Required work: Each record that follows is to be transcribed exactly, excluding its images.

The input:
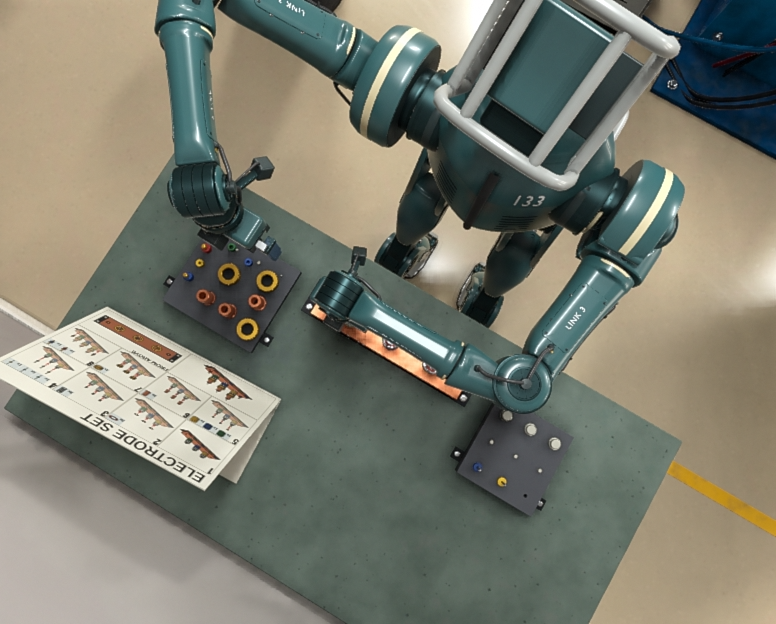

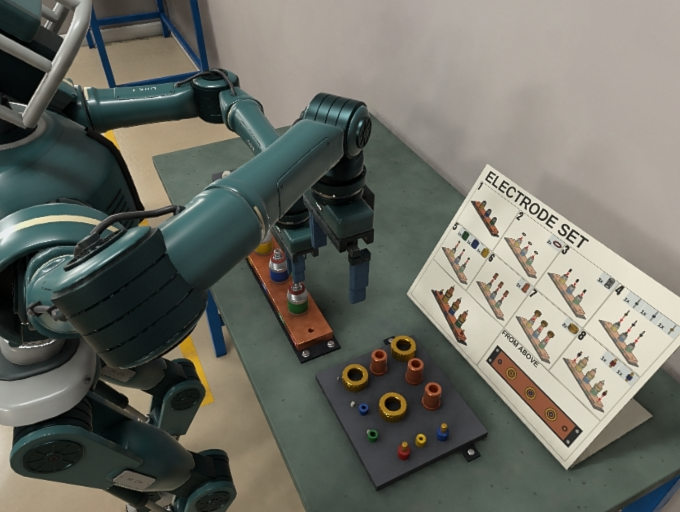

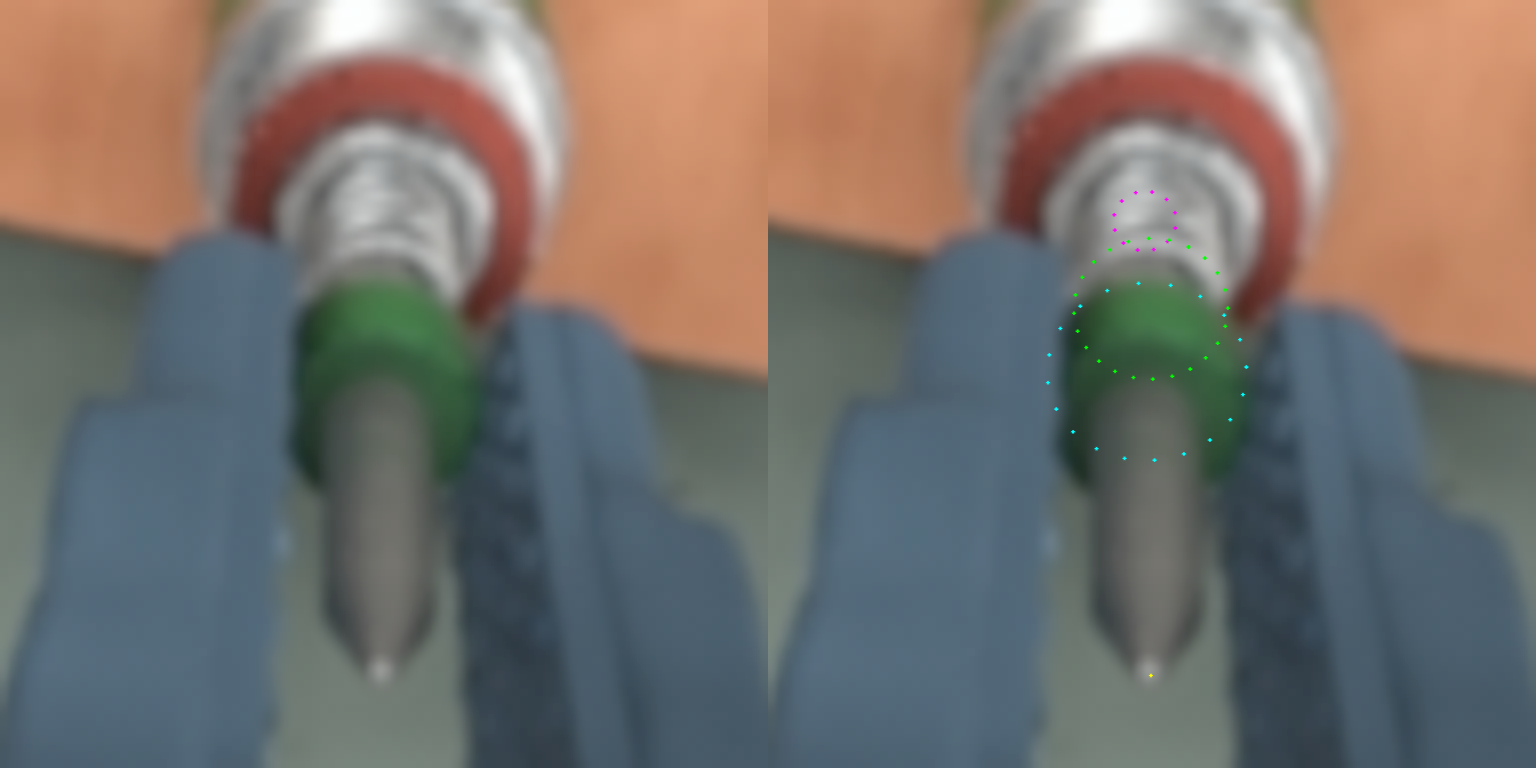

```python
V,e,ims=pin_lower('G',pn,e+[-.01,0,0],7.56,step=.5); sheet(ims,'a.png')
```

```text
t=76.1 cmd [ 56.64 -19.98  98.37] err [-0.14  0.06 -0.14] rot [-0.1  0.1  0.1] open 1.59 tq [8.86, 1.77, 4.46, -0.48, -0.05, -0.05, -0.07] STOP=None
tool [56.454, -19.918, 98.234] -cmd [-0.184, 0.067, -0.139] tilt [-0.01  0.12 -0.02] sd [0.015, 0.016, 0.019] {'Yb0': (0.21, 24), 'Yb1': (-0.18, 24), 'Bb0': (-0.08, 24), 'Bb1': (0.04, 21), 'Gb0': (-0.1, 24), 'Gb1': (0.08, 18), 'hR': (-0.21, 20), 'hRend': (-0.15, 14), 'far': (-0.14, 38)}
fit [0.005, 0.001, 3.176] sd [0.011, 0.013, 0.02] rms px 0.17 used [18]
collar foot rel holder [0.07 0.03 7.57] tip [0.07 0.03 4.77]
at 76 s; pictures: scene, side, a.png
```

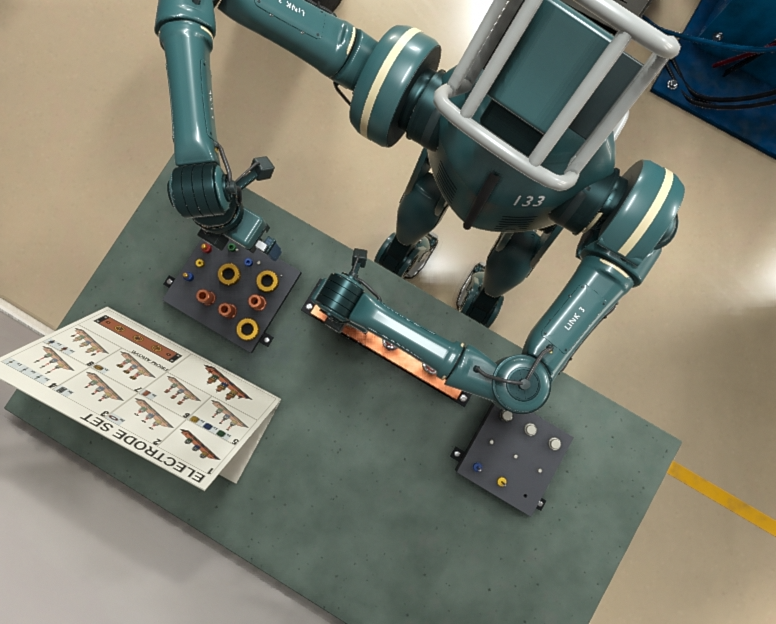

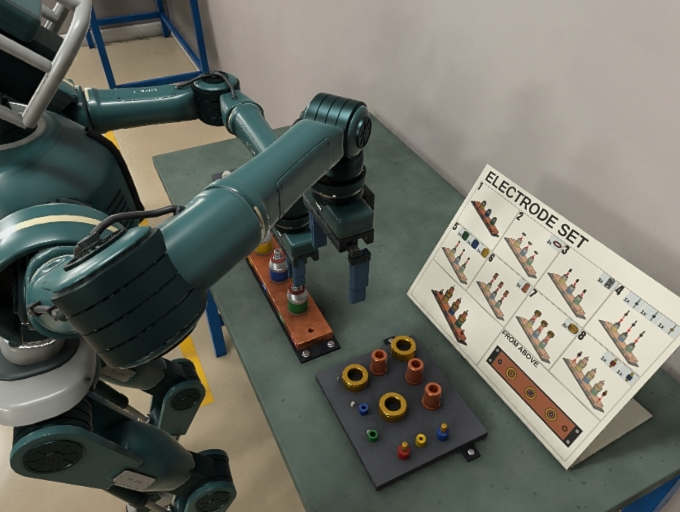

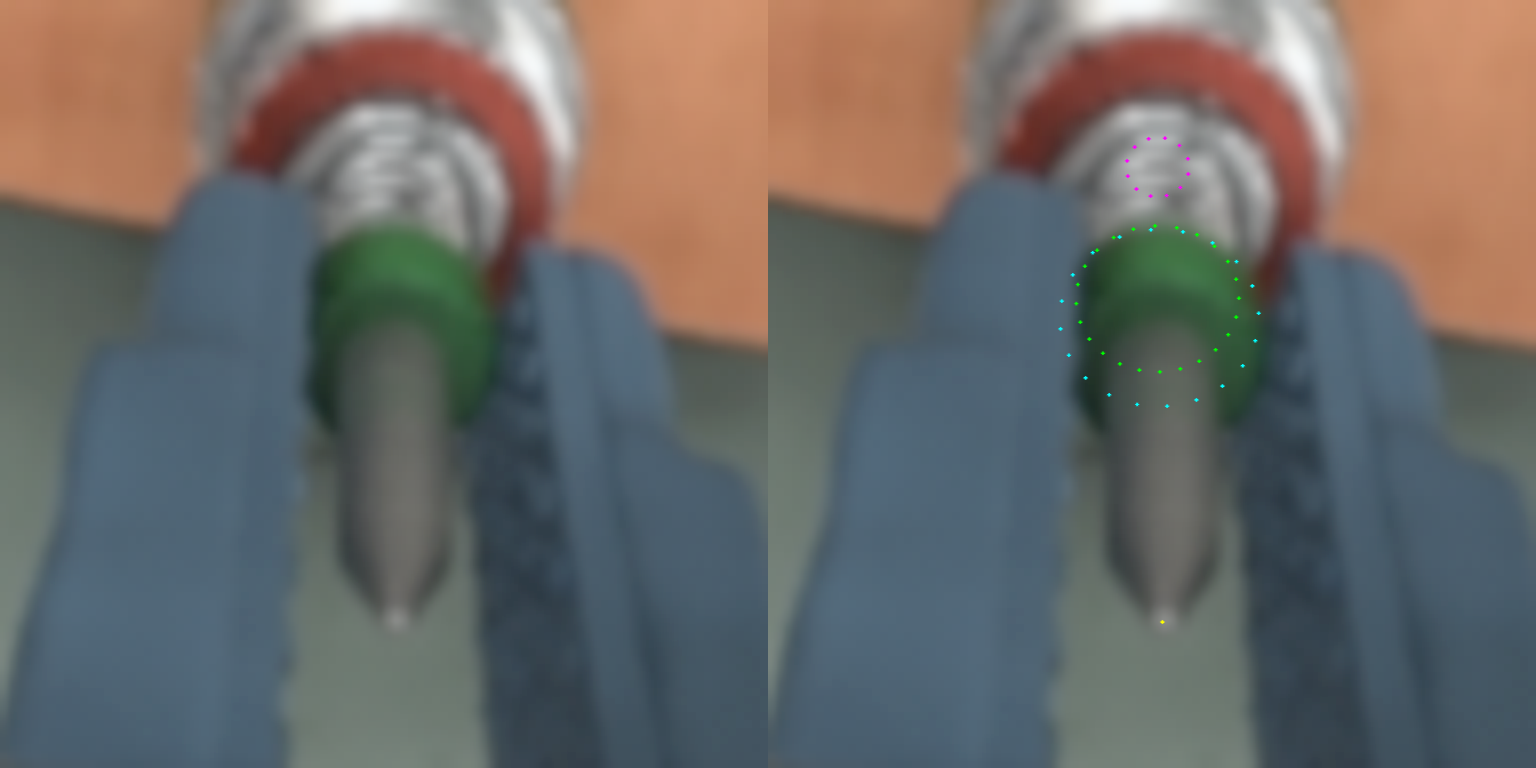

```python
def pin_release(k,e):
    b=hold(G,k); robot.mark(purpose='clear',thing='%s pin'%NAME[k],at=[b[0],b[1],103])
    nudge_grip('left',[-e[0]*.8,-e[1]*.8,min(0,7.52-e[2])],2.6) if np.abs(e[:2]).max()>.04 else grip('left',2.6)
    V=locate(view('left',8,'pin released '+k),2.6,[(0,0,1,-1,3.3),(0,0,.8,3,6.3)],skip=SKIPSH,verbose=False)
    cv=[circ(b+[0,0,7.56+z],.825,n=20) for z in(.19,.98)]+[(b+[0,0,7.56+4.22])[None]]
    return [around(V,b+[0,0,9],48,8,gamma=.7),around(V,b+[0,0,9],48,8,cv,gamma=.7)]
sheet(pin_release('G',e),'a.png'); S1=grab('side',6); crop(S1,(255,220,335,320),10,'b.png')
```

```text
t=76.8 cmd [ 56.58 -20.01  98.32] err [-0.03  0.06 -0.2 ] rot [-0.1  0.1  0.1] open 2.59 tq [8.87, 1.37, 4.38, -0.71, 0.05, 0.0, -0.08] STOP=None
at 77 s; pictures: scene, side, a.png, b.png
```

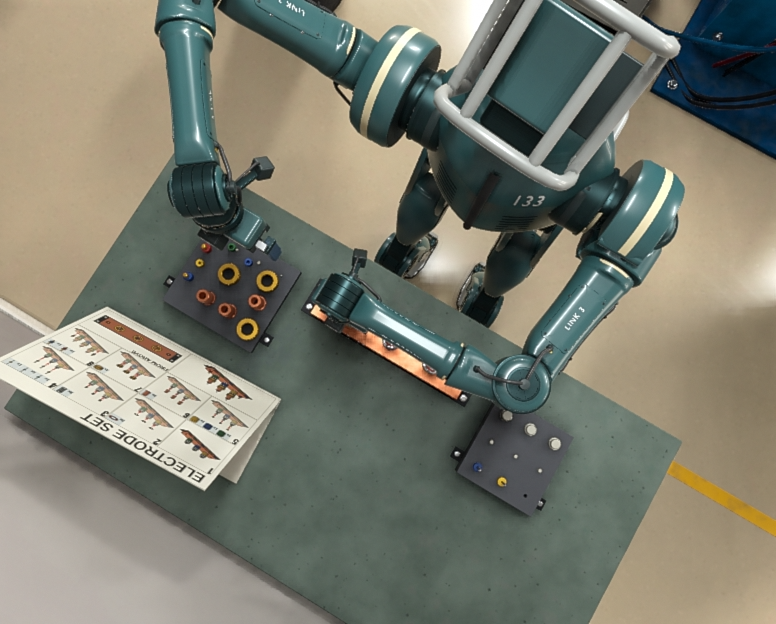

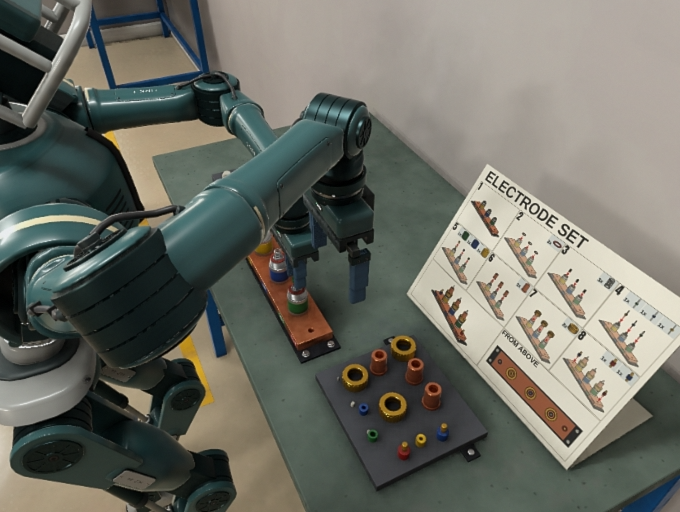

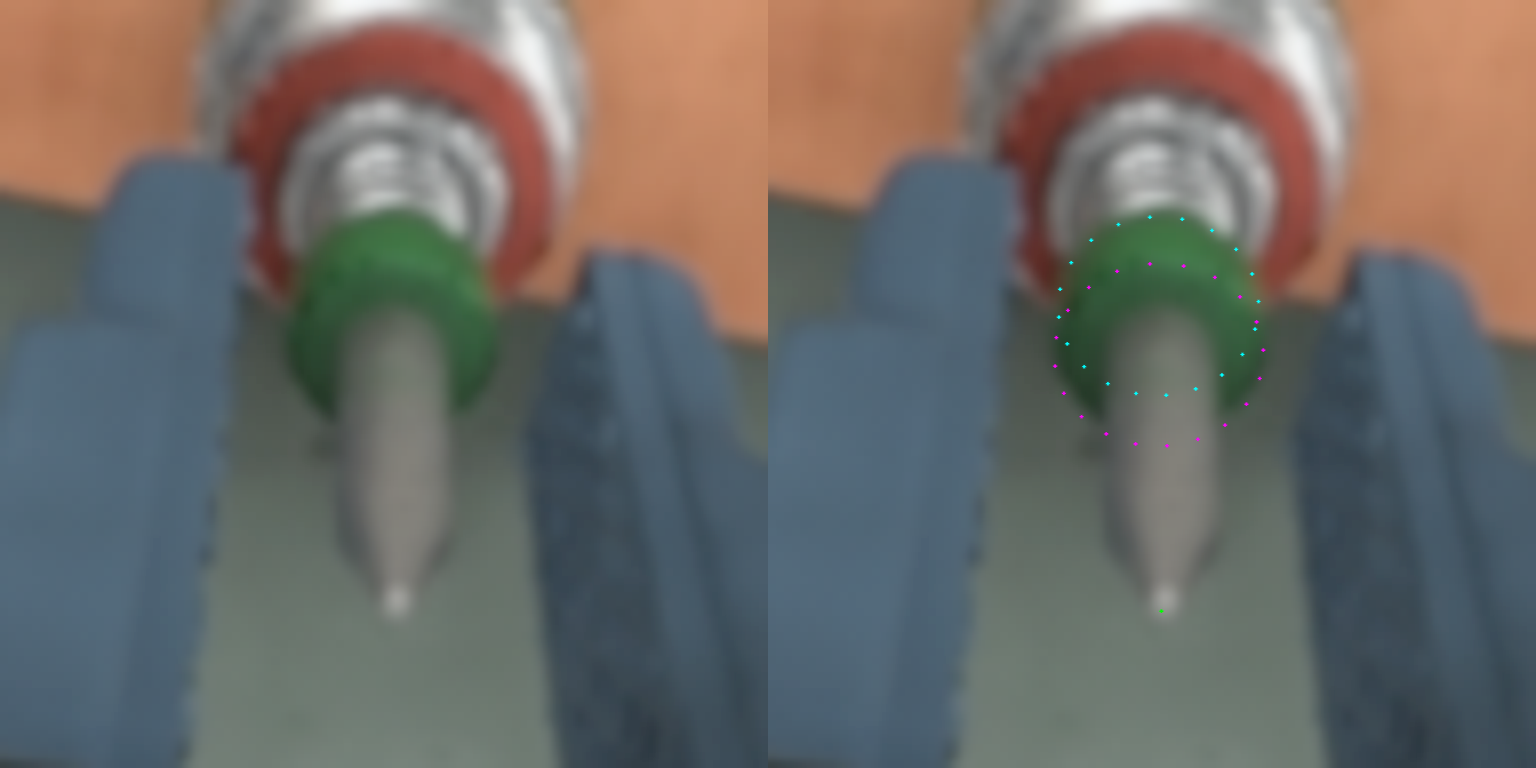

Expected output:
```python
V,e,ims=pin_lower('G',pn,e+[-.01,0,0],7.56,step=.5); sheet(ims,'a.png')
```

```text
t=76.1 cmd [ 56.64 -19.98  98.37] err [-0.14  0.06 -0.14] rot [-0.1  0.1  0.1] open 1.59 tq [8.86, 1.77, 4.46, -0.48, -0.05, -0.05, -0.07] STOP=None
tool [56.454, -19.918, 98.234] -cmd [-0.184, 0.067, -0.139] tilt [-0.01  0.12 -0.02] sd [0.015, 0.016, 0.019] {'Yb0': (0.21, 24), 'Yb1': (-0.18, 24), 'Bb0': (-0.08, 24), 'Bb1': (0.04, 21), 'Gb0': (-0.1, 24), 'Gb1': (0.08, 18), 'hR': (-0.21, 20), 'hRend': (-0.15, 14), 'far': (-0.14, 38)}
fit [0.005, 0.001, 3.176] sd [0.011, 0.013, 0.02] rms px 0.17 used [18]
collar foot rel holder [0.07 0.03 7.57] tip [0.07 0.03 4.77]
at 76 s; pictures: scene, side, a.png
```




```python
def pin_release(k,e):
    b=hold(G,k); robot.mark(purpose='clear',thing='%s pin'%NAME[k],at=[b[0],b[1],103])
    nudge_grip('left',[-e[0]*.8,-e[1]*.8,min(0,7.52-e[2])],2.6) if np.abs(e[:2]).max()>.04 else grip('left',2.6)
    V=locate(view('left',8,'pin released '+k),2.6,[(0,0,1,-1,3.3),(0,0,.8,3,6.3)],skip=SKIPSH,verbose=False)
    cv=[circ(b+[0,0,7.56+z],.825,n=20) for z in(.19,.98)]+[(b+[0,0,7.56+4.22])[None]]
    return [around(V,b+[0,0,9],48,8,gamma=.7),around(V,b+[0,0,9],48,8,cv,gamma=.7)]
sheet(pin_release('G',e),'a.png'); S1=grab('side',6); crop(S1,(255,220,335,320),10,'b.png')
```

```text
t=76.8 cmd [ 56.58 -20.01  98.32] err [-0.03  0.06 -0.2 ] rot [-0.1  0.1  0.1] open 2.59 tq [8.87, 1.37, 4.38, -0.71, 0.05, 0.0, -0.08] STOP=None
at 77 s; pictures: scene, side, a.png, b.png
```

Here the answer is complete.